Since his passing, 141 of Jobs’ pending patents have been approved, bringing his total to nearly 500 patents.
In 2003, Jobs was diagnosed with pancreatic cancer. A devotee of homeopathy and natural cures, Jobs ignored doctors’ wishes that he undergo an immediate operation. By the time he exhausted his list of herbal cures and remedies—to no result—and accepted the operation, the damage was already done. Jobs passed away on October 5, 2011.
The flags at Disneyland and Disney World were flown at half-mast the day Steve Jobs died, out of respect for their largest shareholder and the one-time owner of Pixar Studios.
Jobs’ cars were no less characteristic than his clothes. He drove a silver Mercedes SL55, which he traded in every six months for a new one. He had discovered one could legally drive a new car for six months in California before a license plate was required, so he never bothered getting a license plate for his cars.
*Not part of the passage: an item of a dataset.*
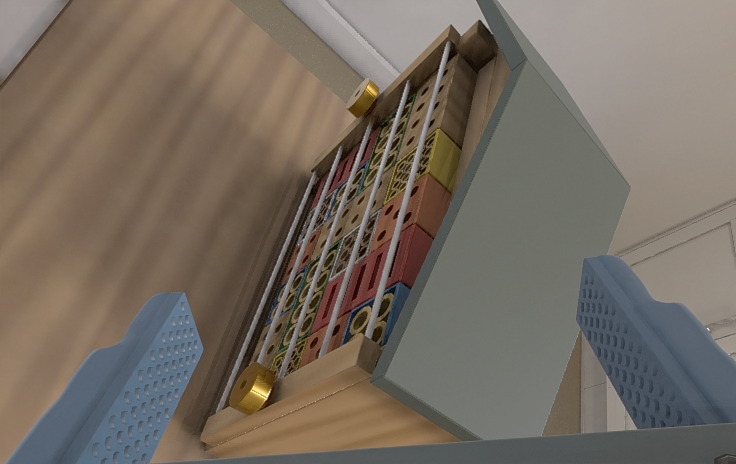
Close friends say Jobs had a habit—maybe even a compulsion—to park in handicap spaces. Employees often spotted Jobs’ plateless silver Mercedes parked in a handicap spot closest to the door. On witnessing this for the first time, Apple executive Jean-Louis Gassée quipped “I never realized that those spaces were for the emotionally handicapped.”
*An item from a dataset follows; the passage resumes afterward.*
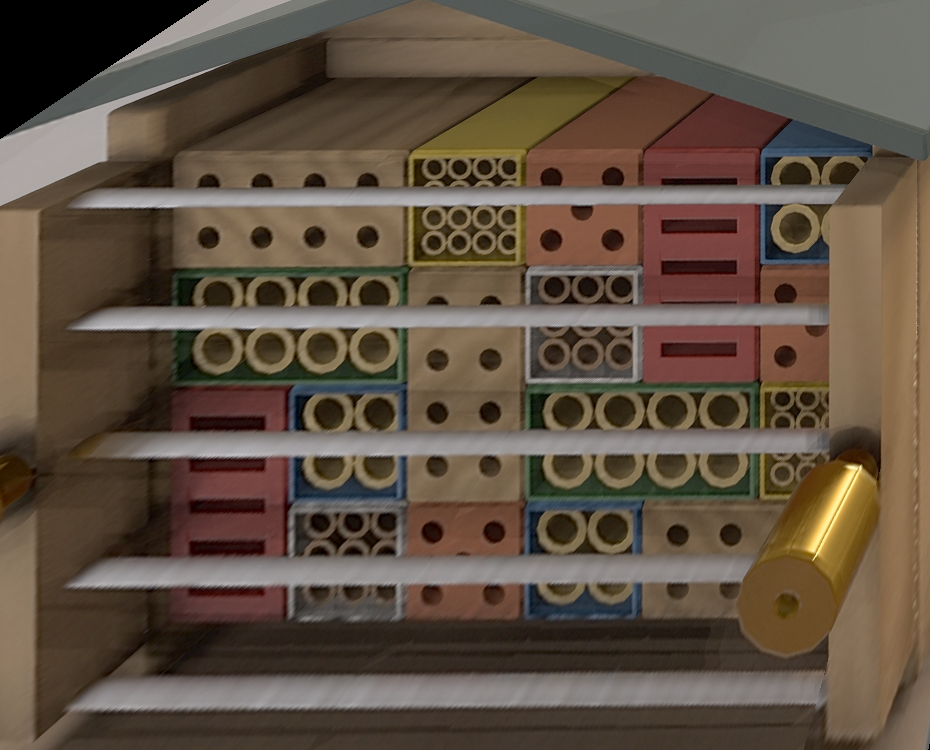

In 1978, Jobs’ high school girlfriend gave birth to a daughter. Jobs continued to deny the child was his, even after DNA evidence proved his paternity. He would not recognize her until she was an adult, leaving Lisa and her mother to depend on welfare checks.
Steve Jobs (2015), Universal Pictures
In 1983, Apple released their first PC, the “Lisa.” Though he denied it at the time, Jobs later admitted the computer was named for his daughter.
To help his growing company keep up increased demands, Jobs cut all of Apple’s charitable initiatives, promising to reinstate them once the company was profitable. He never did.
Steve Jobs last words were “Oh Wow. Oh Wow. Oh Wow.” What sights or sounds so impressed the visionary? What was the meaning of his enigmatic final words? Sadly, we’ll never know.